Thrawn's tactical brilliance is on display in the explosive conclusion to the comic book series adaptation of the best-selling novel by Timothy Zahn.
The Galaxy in Comics is a deep dive into the events and themes of one recent Star Wars comic. In this installment, StarWars.com checks out Thrawn#6, the final issue in the miniseries.
Spoiler warning: This story contains details and plot points from Thrawn #6.
When years of maneuvering and sparring from afar finally come to a head, they can only do so explosively. And unfortunately for more than a few people, not everyone at the Battle of Batonn makes it out Thrawn #6 alive. For those who do survive, their choices here set them on their paths for years to come, for better or for worse.
Ever since we first met Eli Vanto as a cadet, he has often had his ability to make decisions regarding his own life taken away. As many of us know, good work often begets more work which is how he found himself permanently assigned alongside Thrawn. It is a relationship that has ultimately worked to his advantage but was not without its trials especially during the early years. Without a doubt, his choice to join the Chiss Ascendency in Thrawn #6’s final page is the biggest decision he makes throughout the story and yet we never actually see it. We don’t even see Thrawn presenting the possibility to him. One moment, Eli’s standing silently in a meeting after the Battle of Batonn and the next, at some unspecified point in time, he brings Mitth’raw’nuruodo’s greetings to a Chiss Admiral.
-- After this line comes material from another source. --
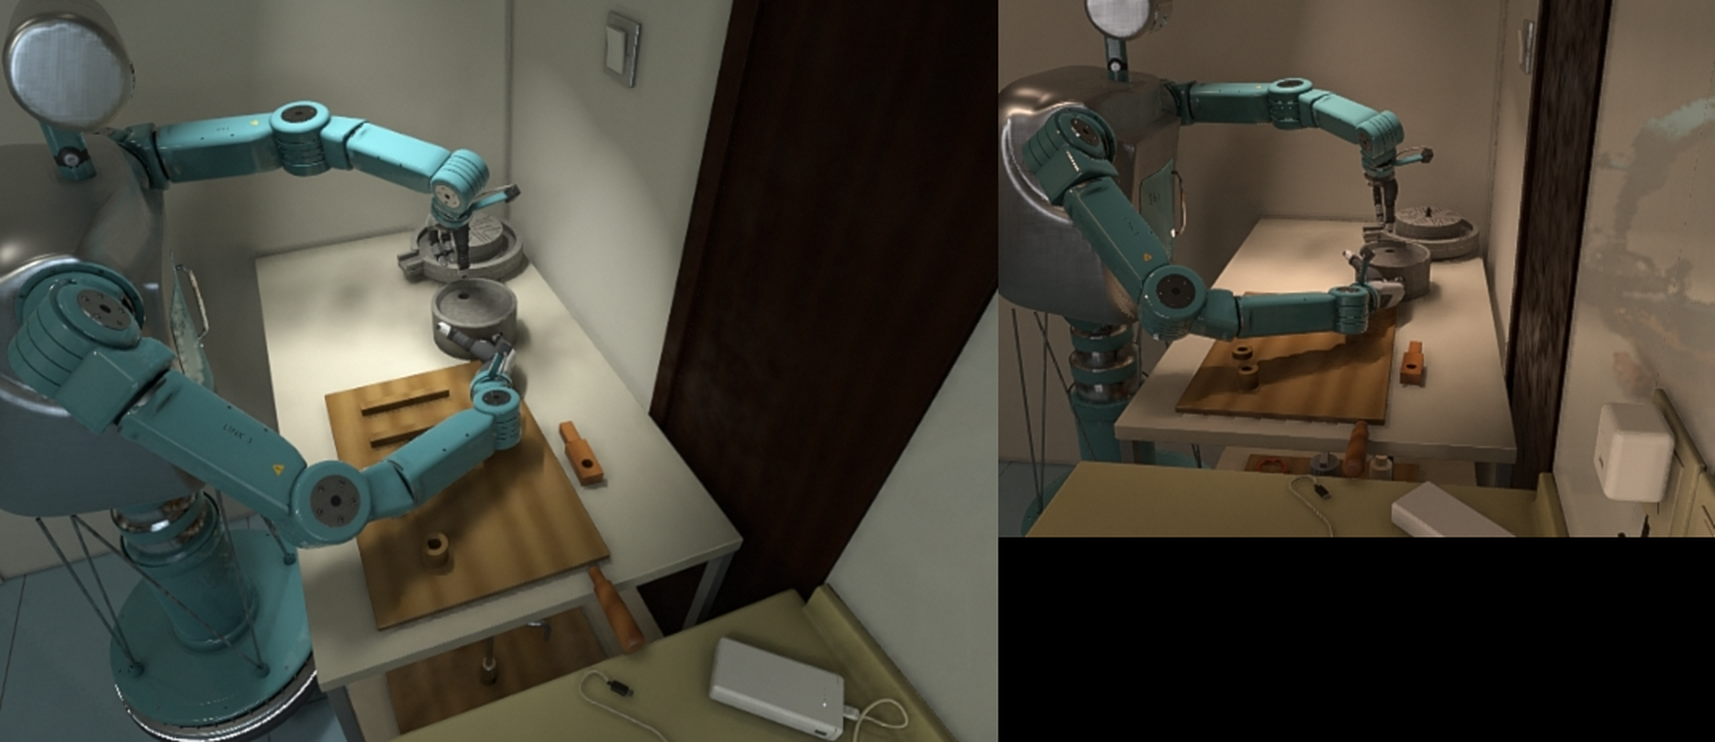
In a way, this begs the question: was leaving the Empire and going to the Chiss actually Eli’s decision or did Thrawn make it for him and merely present it as a possibility? While there is undoubtedly a strong bond between the two men after so many years of working together, a person doesn’t just leave behind everything they know on a whim. We are left wondering why.
In contrast, we do see Thrawn offering Nightswan, a man he’s tangled with from a distance for years, a place within the Chiss Ascendency. Twice, everyone’s favorite blue admiral offers him the chance to walk away and twice, Nightswan declines it. For much of their conversation, artist Luke Ross (who has just gotten better and better with each new Star Wars project he’s given the opportunity to work on) keeps Thrawn’s face shrouded in shadows, projecting an ominous ambiance. It’s hard not to feel unsettled when the only one of his features that we can see distinctly are his red eyes. In contrast, Nightswan’s face is well-lit right up until their last few moments conversing. He refuses first to surrender and save his people’s lives in the short term and then again refuses to join Thrawn in investigating what we know to be the Death Star project. The shadows are an omen as his decision to stay and fight with his people has also helped doom them. Who knows how many might still live if he’d agreed to order them to stand down?